Fafá de Belém, de Curitiba e de um só Brasil

Fafá de Belém em Curitiba. Foto: Klym_fotografia
Fafá de Belém volta depois de cinco anos em Curitiba para show histórico

Fazia calor em Curitiba na noite da última sexta-feira (17). No Teatro Positivo, 2,1 mil pessoas aguardavam pelo espetáculo que, em pouco mais de uma hora e meia, elevaria a temperatura para algo digno das terras do Pará. Era Fafá de Belém quem trazia tamanho ardor à capital mais fria do país, com grandes sucessos de uma carreira de quase meio século e com oferendas de amor incomuns ao povo curitibano.

Percorrendo o palco de ponta a ponta, a cantora alcançava o público com a potente voz, a contagiante risada e os mais diversos comentários entre uma música e outra. Bastaram poucas faixas para que a plateia sintonizasse o espírito ao da artista, e logo não havia mais silêncio no ambiente: mesmo na quietude das canções, em que a banda conduzia o som principal do palco, os gritos de “Eu te amo!”, “Maravilhosa” e tantos outros tornavam-se protagonistas do show.
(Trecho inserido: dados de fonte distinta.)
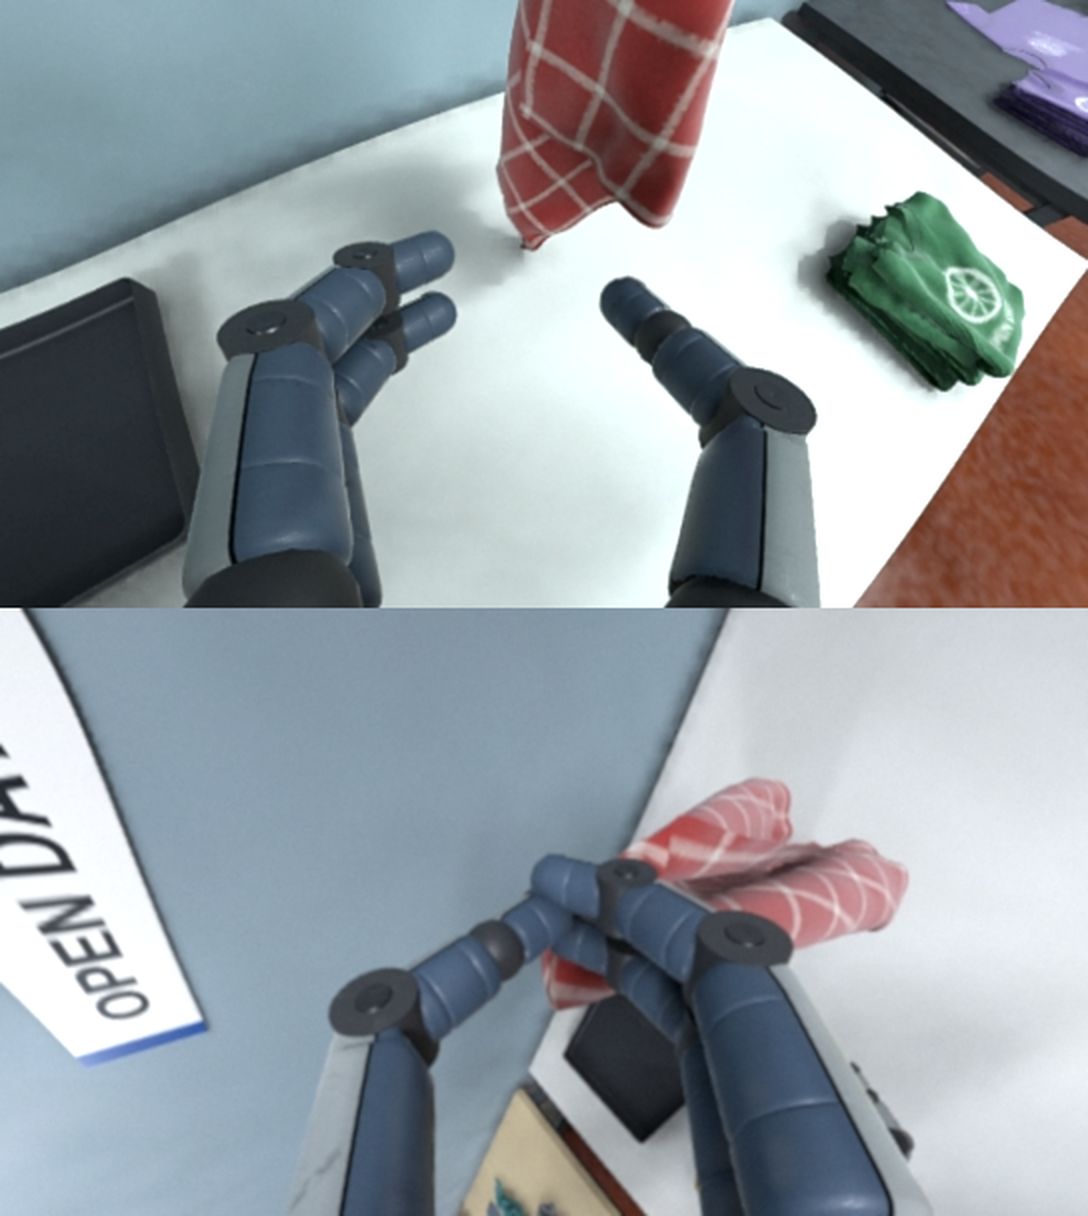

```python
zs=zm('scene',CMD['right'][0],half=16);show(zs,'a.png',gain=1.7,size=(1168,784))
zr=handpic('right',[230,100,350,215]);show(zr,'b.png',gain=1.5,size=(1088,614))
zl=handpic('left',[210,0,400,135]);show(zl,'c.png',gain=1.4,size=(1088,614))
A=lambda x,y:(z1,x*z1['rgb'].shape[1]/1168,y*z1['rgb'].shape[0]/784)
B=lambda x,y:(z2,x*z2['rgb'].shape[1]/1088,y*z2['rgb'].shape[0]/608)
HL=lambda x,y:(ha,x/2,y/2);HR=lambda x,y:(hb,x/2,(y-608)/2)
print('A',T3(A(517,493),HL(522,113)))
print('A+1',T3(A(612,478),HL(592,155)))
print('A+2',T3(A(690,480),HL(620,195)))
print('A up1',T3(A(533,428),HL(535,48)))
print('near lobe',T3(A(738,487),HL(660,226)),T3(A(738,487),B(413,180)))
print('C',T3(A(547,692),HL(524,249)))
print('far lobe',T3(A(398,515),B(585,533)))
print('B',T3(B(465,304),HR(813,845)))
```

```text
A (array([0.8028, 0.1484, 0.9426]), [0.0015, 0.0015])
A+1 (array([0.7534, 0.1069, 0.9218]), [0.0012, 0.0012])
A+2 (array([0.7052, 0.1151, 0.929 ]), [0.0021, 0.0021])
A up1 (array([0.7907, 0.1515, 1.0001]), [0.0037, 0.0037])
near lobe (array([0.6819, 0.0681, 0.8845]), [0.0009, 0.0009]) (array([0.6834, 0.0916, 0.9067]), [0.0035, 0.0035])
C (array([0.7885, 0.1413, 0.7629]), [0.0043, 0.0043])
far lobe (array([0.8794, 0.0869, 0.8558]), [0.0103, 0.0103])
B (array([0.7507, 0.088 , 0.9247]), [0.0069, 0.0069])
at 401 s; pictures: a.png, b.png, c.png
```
Fafá havia se apresentado pela última vez na capital paranaense em 2018, antes da pandemia e da aberração política que foi o bolsonarismo nos últimos quatro anos. A última visita, no entanto, já ocorria num Brasil dividido e de conformidade com o ódio. Estava em falta na cidade uma performance da dimensão da cantora e que pregasse contra as mazelas sociais de um país que insiste na repetição do seu passado e na cisma de sua população.

Os ecos da ditadura militar retumbaram na voz da artista ao lembrar dos anos de chumbo. Os músicos e compositores da época, como ressaltou Fafá no palco, achavam caminhos em músicas de amor e solidão para falar de um Brasil “que, se Deus quiser, não volta mais”.

Foi ela também um dos grandes nomes artísticos para a reunificação e libertação do país na década de 1980. A “musa das Diretas Já” participou dos 32 comícios realizados no movimento de retomada das eleições presidenciais diretas no Brasil, interrompidas durante o regime militar.

De volta ao Brasil atual, os caminhos que a cantora encontrava no ínterim das canções clamavam pela liberdade, o respeito e a democracia – e, claro, o amor. “Não é tempo de revanche nem de ódio. Só o amor pode curar a ferida que foi feita no coração do Brasil”, declarou.

Afirmando que, assim como a música, o Brasil é um só, Fafá ainda fez referência à desvalorização da classe artística no país, ao etarismo, racismo e misoginia como preconceitos a serem superados para “reconstruir esta nação”.

Mesmo que só por uma noite, o poder de Fafá foi posto à prova na união do público com os aplausos e os coros durante as manifestações. Não havia um curitibano parado, até mesmo quieto, durante o encerramento do show com a execução de Vermelho. Tudo isso na capital mais fria do país.

Fafá de Belém

O show foi trazido a Curitiba pela Cult! Produções como parte das celebrações dos 330 anos da cidade e dos 15 anos do Teatro Positivo. O produtor cultural Ramon Prestes revela que a apresentação inicia a programação da empresa em 2023 para a comemoração da data.

“Fafá é umas das grandes divas e referências da música brasileira. Curitiba também é uma das grandes referências entre cidades do Brasil e do mundo, e ter a Fafá aqui agiganta as comemorações dos 330 anos e representa um pequeno presente da Cult! para toda a população curitibana”, afirma o responsável pela produtora que também trouxe Gilberto Gil e Erasmo Carlos a Curitiba no fim do ano passado.

Tanto os apaixonados quanto os mais acanhados tiveram a oportunidade de percorrer diferentes sentimentos pelas 17 músicas do show. Fafá ressaltou o orgulho de ser uma cantora popular e assim honrou o setlist da apresentação, trazendo letras e melodias já bastante conhecidas do povo brasileiro. Da toada ao sertanejo, sem deixar de lado a MPB e sucessos das telenovelas, tudo ganhava frescor no proscênio por meio da interpretação de total entrega da artista que iniciou a carreira em peças de teatro.

Nascida Maria de Fátima Palha de Figueiredo, Fafá chamava a atenção nas festas de família desde os nove anos com a voz afinada. O gosto eclético pela música construiu um repertório único para a artista que, aos 66 anos, até hoje passeia por diversos estilos sem perder a autenticidade. Um sintoma possível somente a quem, como a própria afirma, carrega a “memória do mundo” em seus espetáculos.